I feel like the odd-ball. Out of all 4 sisters-in-law, I am the only one that doesn't have a sister. My hubby is in the same situation, out of 3 brothers-in-law, he is the only one that doesn't have a brother. Maybe that is why we connect so well most of the time. He grew up with sisters, I grew up with brothers. I understand him, he understands me.

I have female friends who have sisters, and I can see from them that it is such a different type of relationship than any that I have experienced. It's something that I can sit and think about, but never with any understanding.

Growing up I had a few close female friends, but I tended to befriend males more easily. I think having two brothers may have had something to do with that. I just felt more comfortable with friends of the opposite sex. That is another whole blog entry for another time, but I don't think I ever "learned" how to have a sisterly relationship with someone, like I probably could have.

The closest I have to a sister, is my best friend in Finland. We became pen-pals in 1992, so for nearly 19 years we've developed a close friendship.  She has 3 younger brothers, so we are the sisters each other never had :-) I've made my dream-come-true twice, visiting Finland in 2002 and 2010. My most recent visit was almost completely different than my first trip (we are both married, and have children now) but it was amazing! My Finnish family and friends are great. One of the things that didn't change was feeling the closeness of having a sister. Even if just for a few weeks, the opportunity to travel, hang out, chat, shop, etc... with a "sister" is like no other.

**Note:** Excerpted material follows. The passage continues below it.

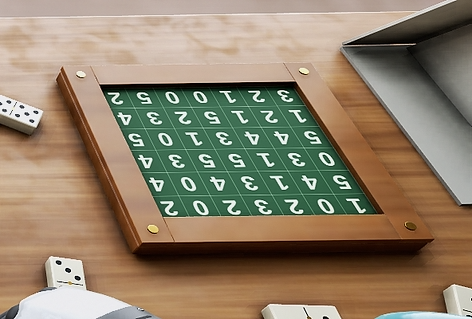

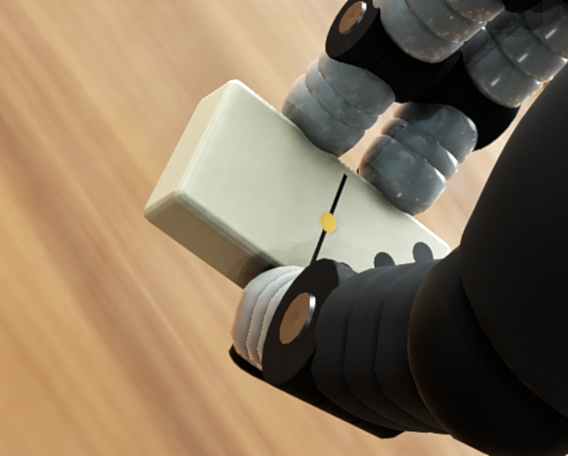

Is it weird that I wonder what it is like to have a sister? Why do I even try to think about it? Does anyone else ever think about this? It's something I will never fully comprehend.

I think deep down I need to get out more, and get away from being a mother, a wife, a housekeeper, even if for just a few hours. Time to propose the idea of a sisters (in-law) night!

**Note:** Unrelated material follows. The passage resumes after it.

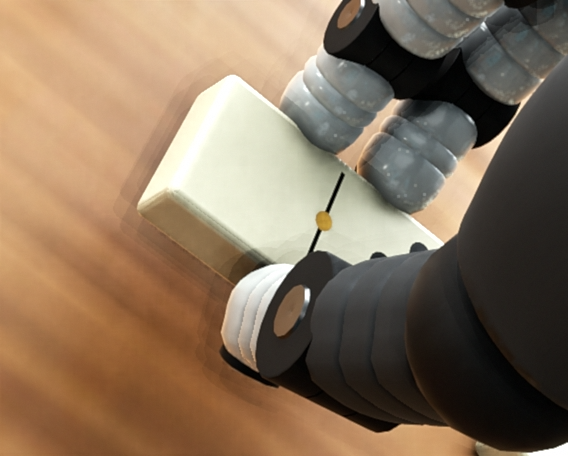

Saturday, February 5, 2011

One Of Those Days

Today is just one of those days. I feel agitated. I feel stressed. I feel like it takes every ounce of strength to keep the tears from falling. I know once they do, it takes so long to stop, so I fight it hard sometimes.

It all comes down to the age old problem of "so much to do, so little time". It seems my plate has run over, and everything is spilling down...all over the place. I struggle to keep up with the day to day tasks, which makes it near impossible to get around to anything else. And by anything else I mean additional work I'd like to do for my daycare business (planning more activities, etc.), getting the house organized, TAXES, other items on my to-do list, and finally, things that I WANT to do.

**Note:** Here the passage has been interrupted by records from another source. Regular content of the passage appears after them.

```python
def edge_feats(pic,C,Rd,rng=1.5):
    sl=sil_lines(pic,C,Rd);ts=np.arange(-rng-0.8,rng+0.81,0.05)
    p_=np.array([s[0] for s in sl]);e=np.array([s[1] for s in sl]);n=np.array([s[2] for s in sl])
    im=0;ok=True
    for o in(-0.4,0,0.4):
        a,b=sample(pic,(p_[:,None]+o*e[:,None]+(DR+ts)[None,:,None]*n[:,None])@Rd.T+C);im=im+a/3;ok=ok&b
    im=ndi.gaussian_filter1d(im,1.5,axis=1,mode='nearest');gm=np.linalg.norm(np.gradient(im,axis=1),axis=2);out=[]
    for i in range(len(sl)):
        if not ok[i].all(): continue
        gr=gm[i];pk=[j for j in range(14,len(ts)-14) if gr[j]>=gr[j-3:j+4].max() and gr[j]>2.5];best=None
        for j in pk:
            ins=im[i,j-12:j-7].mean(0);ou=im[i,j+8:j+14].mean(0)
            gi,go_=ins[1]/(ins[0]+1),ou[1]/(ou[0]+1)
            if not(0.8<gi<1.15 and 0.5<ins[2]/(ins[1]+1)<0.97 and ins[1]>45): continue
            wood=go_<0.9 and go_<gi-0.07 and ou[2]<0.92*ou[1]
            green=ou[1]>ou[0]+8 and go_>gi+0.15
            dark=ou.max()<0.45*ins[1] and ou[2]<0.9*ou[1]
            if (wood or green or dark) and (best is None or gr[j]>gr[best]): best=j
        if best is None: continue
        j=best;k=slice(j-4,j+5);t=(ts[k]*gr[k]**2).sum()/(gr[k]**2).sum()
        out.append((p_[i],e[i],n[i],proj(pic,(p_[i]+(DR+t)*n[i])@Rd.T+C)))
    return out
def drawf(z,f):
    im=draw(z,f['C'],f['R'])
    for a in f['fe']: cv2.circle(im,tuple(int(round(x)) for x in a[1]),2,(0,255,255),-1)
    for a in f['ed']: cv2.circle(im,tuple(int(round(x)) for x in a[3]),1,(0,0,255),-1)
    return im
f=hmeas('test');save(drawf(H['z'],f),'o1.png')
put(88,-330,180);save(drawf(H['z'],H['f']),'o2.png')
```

I want to sew, I want to take more photos, I want to get some of my favorite photos printed, I want to exercise, I want to write-everyday, I want to play with the kids without having a to-do list on my mind, I want to be happy, I want to find that part of me that has been lost in the shuffle.

I do want to add that I love my children more than anything. They are amazing! I have a hard time just plopping them in front of the TV so that I can do my thing...and when I DO do that, it is usually to clean up the kitchen/dishes or run some laundry. I try to let them play on their own (minus the TV) and some days they can get along with each other while they play together or separately, and some days it only lasts so long before they can't leave each other alone and I have to intervene. I try to let them work things out; but I know the point in which I need to step in before someone gets injured.

Am I being selfish in thinking that I should be able to do something for me every once in a while? Does becoming a mother really mean that you have to give up everything about yourself because you are all about your children now? To a point maybe. I know I love to spend time with my children. I do all I can to keep them safe, protected, clothed, fed, etc... They are my life.

But, I have lost me. Deep down I don't feel the kind of 'happy' that I should. I am having a difficult time finding the right balance in life that will allow me the happiness that I truly desire. "If mama's not happy, nobody's happy", right? I want my kids to be happy in life.

This is a big problem, and I need to work on it NOW before I let too much time pass us by.